The model of limiting an API is usually adopted when it is created, when the service is launched to the market and you do not know very well how to exploit the tool. Some companies opt for limiting the access to data first, and seeing to what extent the platform has potential. However, in general the trend is for the API to end up being open.

You have worked in developing applications for a large number of clients. Is it a mechanical process or do you have to adapt to each ones philosophy?

Well, there are similar applications. You can always develop them in a similar way, but we frequently come across very different applications that require a very personalised development. In fact, we look for that. We look for specific functionalities, more or less special, that will allow us to research a particular field. There are also some applications that are merely lists of details, which you can consider the most basic. In these cases, we can apply other knowledge that we have from other project. In this way, we gain speed, but we always try to somehow differentiate, either in terms of design or user experience, what we can apply to them.

As technology moves forward, it offers you new functionalities that you always try to apply. This makes the evolution of applications constant, and makes you progress with them. Like this, every application always has something different to it.

What are the challenges to create other applications by using the API of a bank such as BBVA? What should be taken into account?

Something that we quite enjoy is to try to generate applications for a bank and that it doesn’t look like they were developed by a bank. We try to add certain freshness, a free and easy concept that you use without thinking there is a bank behind, normally related with something rather serious. BBVA’s API offers valuable information which is not sensitive for clients in any way, and that will offer them a subsequent functionality.

We start with that concept and another one that we quite like: trying to eliminate, in a more or less fun way, the regular currently from the streets to make everything digital. Bank applications are usually complex. What we frequently try to do is to simplify processes to the maximum, creating very precise applications so the user can carry out the process in the minimum number of steps possible. This is what we look for also when creating banking applications.

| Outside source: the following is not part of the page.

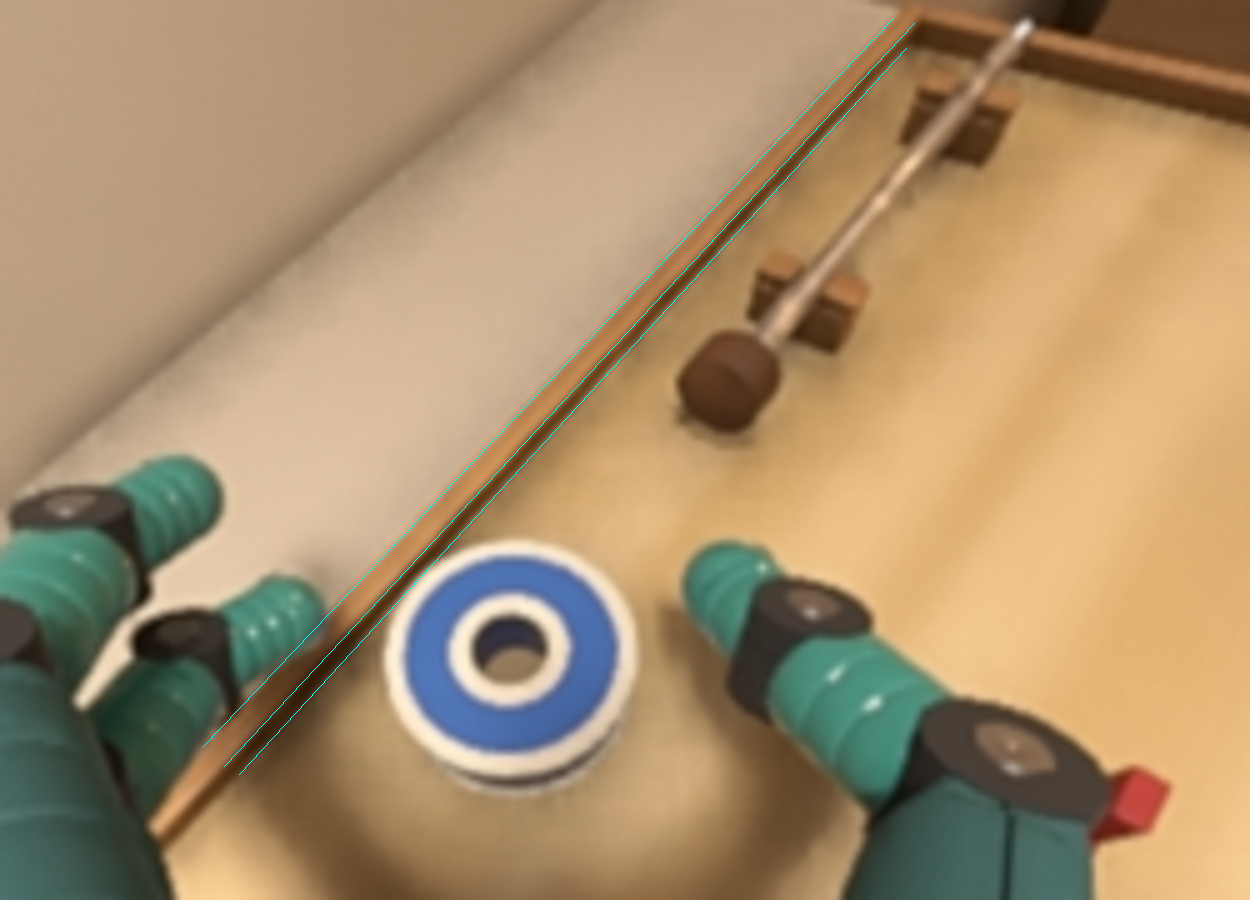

Some years ago you won BBVA’s first #innovachallenge thanks to the application Chances. Is it different to develop applications for a bank or for other types of companies?

It is always different, both for banks and other types of companies. You have to concentrate on the people that are going to consume your application and in the way in which they will do so. Very frequently, when we develop an application, we focus on a specific group of people and in a particular functionality to apply that layer of simplicity and easiness that enable us to generate a very positive experience for users.

In the case of the bank, it could look like you have to be much more rigid, serious, and meet a set of standards. If we face the part of banking innovation, as we have, what we are going to provide is something different. We try to go a step further in what they had already conceived as their application. It was a challenge to work with a bank API because we wanted to offer something that they had not yet come across but that they could use as their own product.

The case of our API for BBVA was something special. I do not think that many banks offer the type of information that BBVA does. For us, it was a very positive experience. In our company we greatly enjoy developing innovative ideas that can transform a little bit the concepts of application, functionality, user experience… And BBVA allowed us to do so. We are very happy and we hope to be able to continue working with them.